Tuesday, August 19, 2014

Microreview [book]: Lock In, by John Scalzi

An Entertaining Sci-fi Mystery Slightly Marred by Too Many 'What If' Departures from Today's Society

Scalzi, John. Lock In. Tor Books: 2014.


Buy it here starting Aug. 26th, 2014.

Seems like everything I read these days has some connection to locked-in syndrome. But in John Scalzi's futuristic mystery Lock In, there's a twist: technology has unlocked said individuals, in bizarre and interesting ways. Imagine a world where a pretty serious virus, Haden's, has killed many millions but left a few percent in what is essentially a permanent coma—but with fully functional minds. An even smaller minority, once ravaged by the disease, develop the ability to 'integrate' (that is, host) those locked in due to Haden's, essentially loaning their bodies to those trapped into permanent immobility. Additionally, technology has apparently advanced far enough to offer Haden's patients the chance to interface remotely with robotic bodies.

While you're still wrapping your mind around all these fundamental changes from the world we know, add in a murder mystery that a prominent Haden's FBI agent (or his robotic simulacrum, in any case) must solve before the entire fragile community of Haden's and Integrators is imperiled. Whew!

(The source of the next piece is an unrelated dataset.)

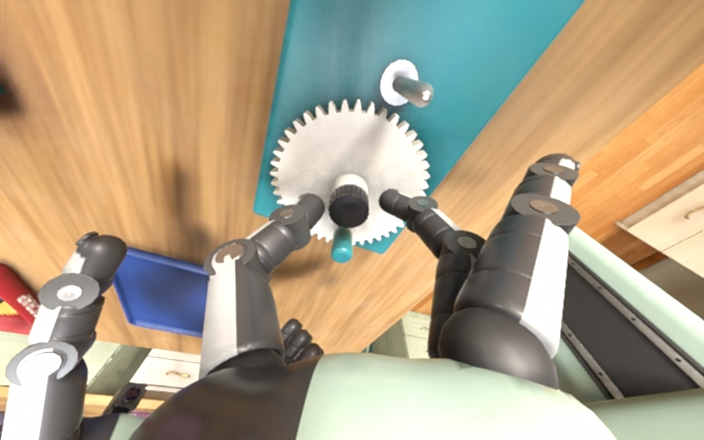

Is it exciting? You betcha, thanks to Scalzi's gift with snappy dialogue and no-nonsense narration of action sequences. Is it intriguing? Oh, yes—especially where Scalzi begins to speculate, via his characters' speeches and actions, on issues of legal and moral definitions of humanity and questions of ethics (particularly when Integrators are concerned). In Scalzi's vision of the future, for example, legally an attack on a robot body of a Haden's patient is considered attempted murder, even when the person's body is, of course, unharmed by whatever damage the robot suffers. Is that how I think such a future would develop, legally speaking? No...but it was certainly interesting.

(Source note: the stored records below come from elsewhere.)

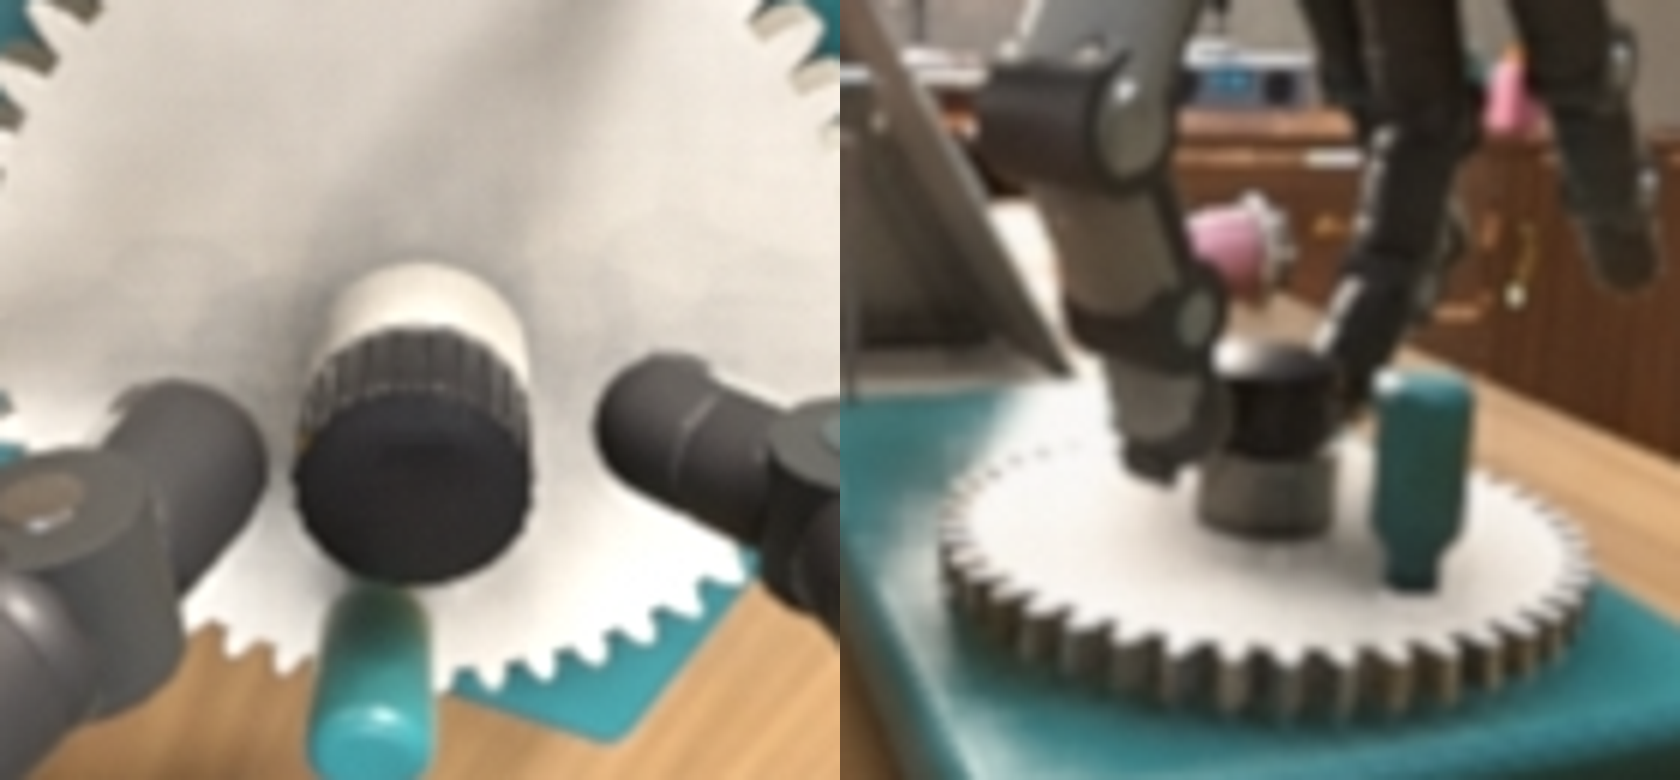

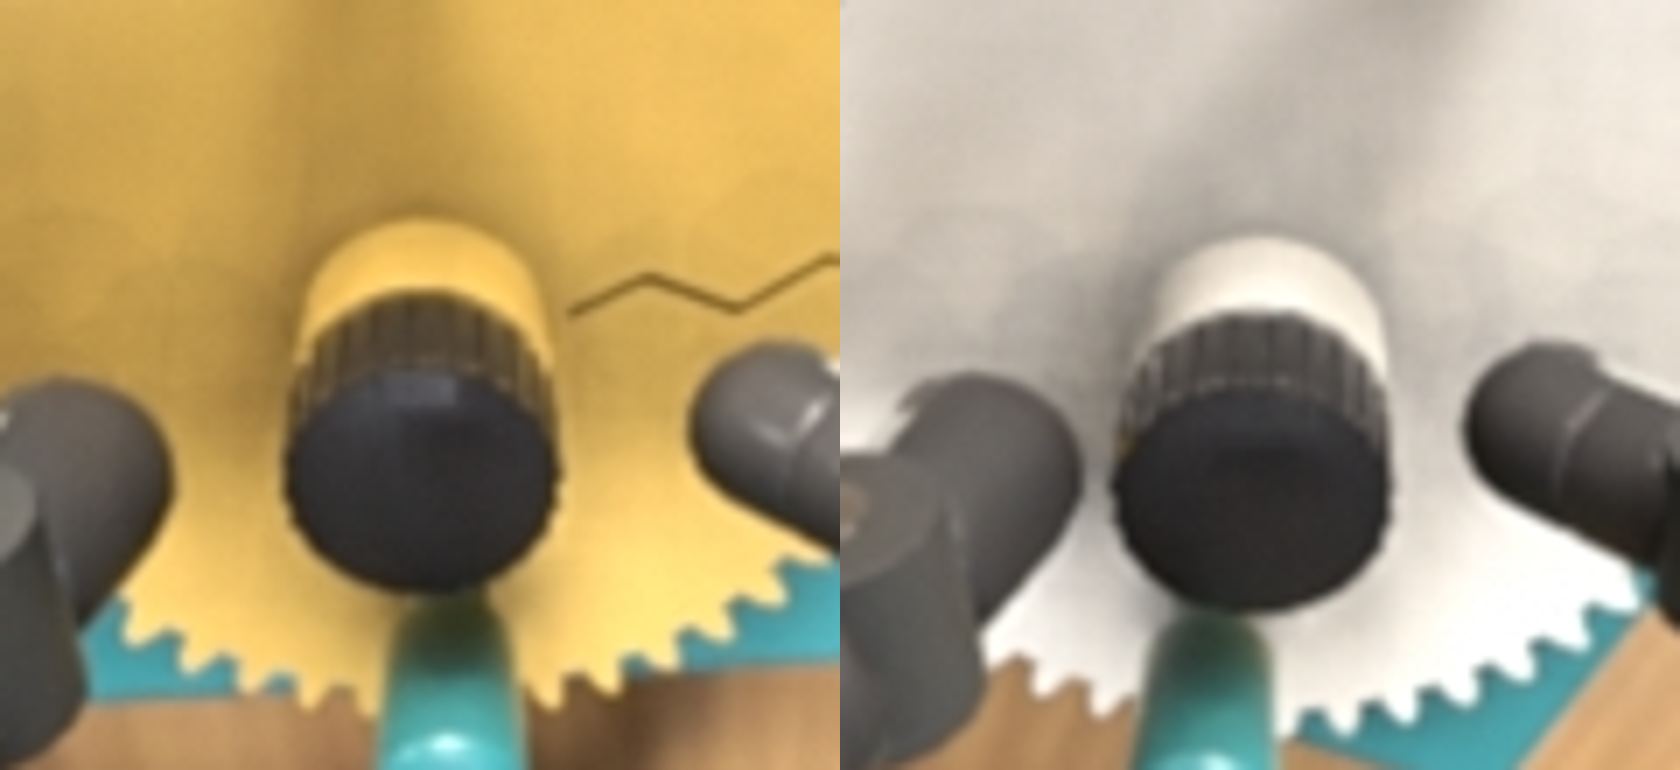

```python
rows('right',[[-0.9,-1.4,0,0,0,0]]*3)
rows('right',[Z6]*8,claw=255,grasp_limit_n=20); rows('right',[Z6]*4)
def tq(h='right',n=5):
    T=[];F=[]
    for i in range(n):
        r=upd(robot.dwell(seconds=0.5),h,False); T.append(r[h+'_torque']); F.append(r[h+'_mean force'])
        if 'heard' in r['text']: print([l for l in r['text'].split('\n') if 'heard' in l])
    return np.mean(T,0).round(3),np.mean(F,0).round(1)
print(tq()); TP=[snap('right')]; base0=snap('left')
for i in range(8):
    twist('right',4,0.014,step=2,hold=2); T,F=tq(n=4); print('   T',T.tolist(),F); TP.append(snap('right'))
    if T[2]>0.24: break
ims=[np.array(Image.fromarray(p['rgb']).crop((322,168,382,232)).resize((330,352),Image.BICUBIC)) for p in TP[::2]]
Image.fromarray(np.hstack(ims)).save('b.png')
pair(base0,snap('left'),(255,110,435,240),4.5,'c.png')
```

Where the story feels less successful, to me, is in the sheer number of foundational changes from our own world of 2014. Call me a traditionalist, but I've always preferred a 'single tweak' model of science fiction, where things in the fictional world are pretty much like the present world, except for one giant 'what if' variable. Ursula Le Guin is the master of this mode of storytelling, as evidenced by her magisterial Left Hand of Darkness (cyclic changes in gender), or that excellent short story about a world with sixteen times as many women as men. A single change allows us, the readers, to focus all our attention on this aspect of our lives, and speculate how different things would be if that one aspect were different.

Scalzi, by contrast, has introduced a slew of what ifs, any one of which would have been more than interesting enough to hang a story around, but all of which together end up in a less thought-provoking jumble, to my mind at least. I can't say much more without ruining the mystery aspect of the story, but I can safely say that despite my reservations, Lock In is well worth reading, so you can decide for yourselves whether I'm being small-minded in not wanting so many huge variables.

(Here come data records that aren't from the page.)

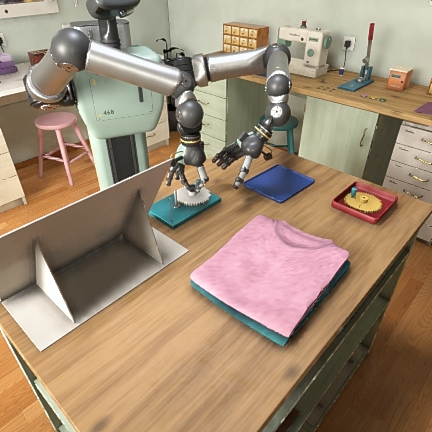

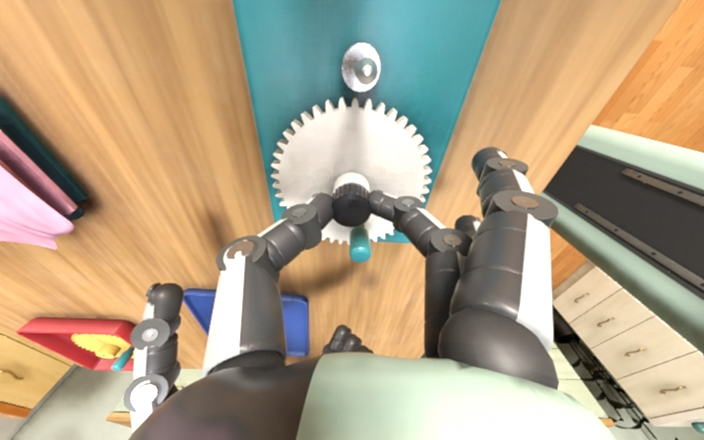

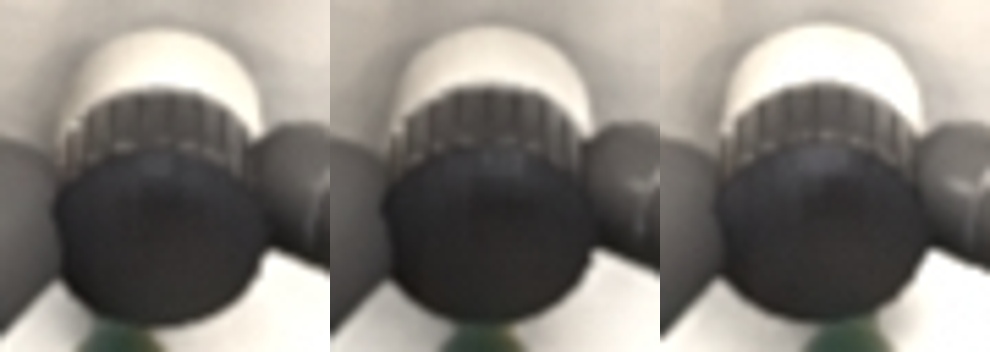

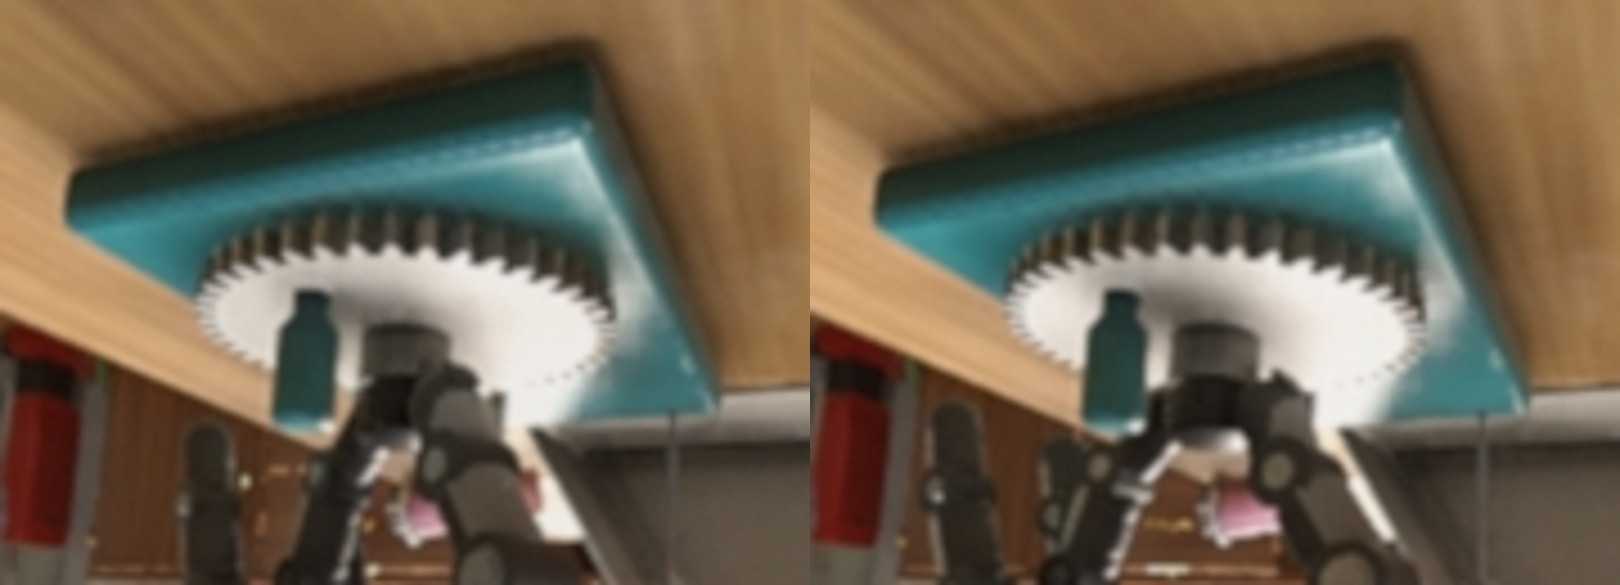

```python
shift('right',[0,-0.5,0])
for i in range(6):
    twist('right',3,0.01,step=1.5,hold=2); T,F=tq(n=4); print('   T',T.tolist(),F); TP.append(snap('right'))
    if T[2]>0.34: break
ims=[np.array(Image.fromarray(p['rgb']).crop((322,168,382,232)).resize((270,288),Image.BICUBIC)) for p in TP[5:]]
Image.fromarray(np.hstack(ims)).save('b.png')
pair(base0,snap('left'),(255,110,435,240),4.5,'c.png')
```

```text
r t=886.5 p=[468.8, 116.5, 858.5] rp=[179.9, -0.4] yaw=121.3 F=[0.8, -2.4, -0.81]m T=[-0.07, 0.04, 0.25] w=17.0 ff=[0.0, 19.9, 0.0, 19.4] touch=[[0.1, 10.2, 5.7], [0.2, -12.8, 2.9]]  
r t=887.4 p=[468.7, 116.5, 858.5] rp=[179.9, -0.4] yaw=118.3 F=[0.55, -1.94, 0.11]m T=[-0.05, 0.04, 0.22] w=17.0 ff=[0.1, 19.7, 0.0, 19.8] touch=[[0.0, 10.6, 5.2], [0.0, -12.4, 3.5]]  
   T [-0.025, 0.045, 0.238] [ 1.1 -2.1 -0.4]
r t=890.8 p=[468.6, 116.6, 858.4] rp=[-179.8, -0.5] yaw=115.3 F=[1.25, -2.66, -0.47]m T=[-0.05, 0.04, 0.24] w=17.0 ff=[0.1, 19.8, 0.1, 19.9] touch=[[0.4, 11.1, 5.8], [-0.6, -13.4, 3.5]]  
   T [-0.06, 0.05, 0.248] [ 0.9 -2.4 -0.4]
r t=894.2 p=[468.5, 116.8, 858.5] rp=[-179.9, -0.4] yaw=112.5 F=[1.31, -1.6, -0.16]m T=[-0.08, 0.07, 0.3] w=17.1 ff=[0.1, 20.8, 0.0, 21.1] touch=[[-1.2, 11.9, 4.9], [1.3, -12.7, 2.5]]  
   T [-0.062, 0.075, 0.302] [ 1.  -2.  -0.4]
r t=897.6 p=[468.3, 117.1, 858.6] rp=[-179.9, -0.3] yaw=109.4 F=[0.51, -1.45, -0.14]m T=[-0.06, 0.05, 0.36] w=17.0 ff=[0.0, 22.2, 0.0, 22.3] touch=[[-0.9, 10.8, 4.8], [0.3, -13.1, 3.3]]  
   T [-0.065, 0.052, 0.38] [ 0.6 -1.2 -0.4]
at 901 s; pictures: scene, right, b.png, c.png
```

NB: Just like I, Zombie, the last book I reviewed, this book should definitely be read while listening to Metallica's "One", if only for the liberating feeling of having 'solved' the problem of locked-in syndrome!


The Math

Objective assessment: 6/10

Bonuses: +1 for generally great dialogue, +1 for the awesomeness of unlocking those locked in

Penalties: -1 for having too many sci fi variables all a-jumble, when any one would have done

Nerd coefficient: 7/10 "An enjoyable experience, but not without its flaws"

[Let me stop you right there, objector: here at NOAF, a 7/10 is positively great!]

Zhaoyun, passionate lover of sci fi, fantasy, and speculative fiction alike, has been flocking here at Nerds of a Feather since 2013.